E’ un discorso che vale sia all’interno della Lega Calcio, dove le diverse scelte societarie sono influenzate dalla posizione in classifica e da un calendario più o meno favorevole da qui a fine stagione (con conseguenti proteste da parte di tutti quelli che non la pensano nella stessa maniera, vedì caso Zhang), che all’interno degli organi federali, dove la scelta più scontata è stata quella di salvaguardare la salute della popolazione, scaturendone i malumori di quelle società che, ahiloro, devono guardare anche ai bilanci economici.

Una presa di posizione che ha il merito di mettere la Lega Calcio e i presidenti di Serie A con le spalle al muro: o si decide di giocare oppure si dice addio al campionato fino alla prossima stagione, non esiste una via di mezzo.

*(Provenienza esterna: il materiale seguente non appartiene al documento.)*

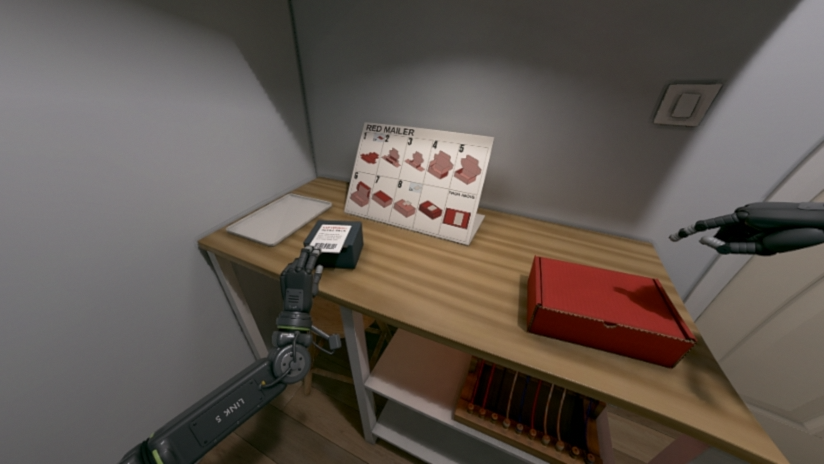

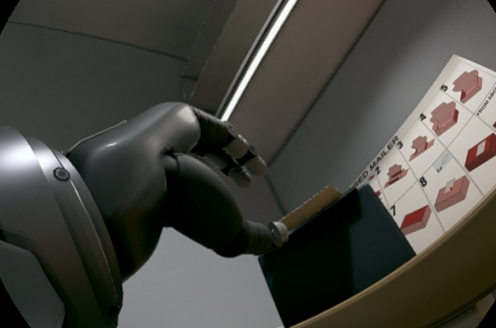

La decisione da prendere era talmente ovvia che probabilmente la Lega, impersonificata da Paolo dal Pino, ha voluto cercare una soluzione alternativa peccando di superbia, invece di seguire l’onda di tutti gli altri sport che avevano deciso di bloccare gli ingressi alle strutture sportive, fregandosene degli sgravi societari. Una decisione dettata probabilmente da un immotivato ottimismo sulla durata dell’emergenza che ha portato all’idea di poter disputare a breve lo scontro scudetto tra bianconeri e nerazzurri, senza considerare che nel frattempo il governo stava prendendo decisioni drastiche, come le chiusure delle scuole, per evitare la diffusione di massa del COV-19.

Mentre il turismo è in ginocchio, i locali sono vuoti e le aziende sono costrette a lasciare a casa i dipendenti, il pallone pensa di poter incredibilmente uscire immune dalla crisi. Con la gente chiusa in casa, costretta a non poter uscire nelle zone rosse, il calcio avrebbe dovuto svolgere la sua funzione principale: quella sociale. Le partite trasmesse in chiaro in televisione avrebbero rappresentato un importante momento di svago e 90 minuti di ritorno alla normalità, tenendo incollati al divano milioni di appassionati, contribuendo a dimezzare le occasioni di contagio.

Purtroppo l’emergenza sanitaria non finirà a breve: se il calcio non se ne rende conto, in Italia non si vedrà più rotolare un pallone per mesi. Ed a rimetterci a quel punto non saranno solo i soliti tifosi.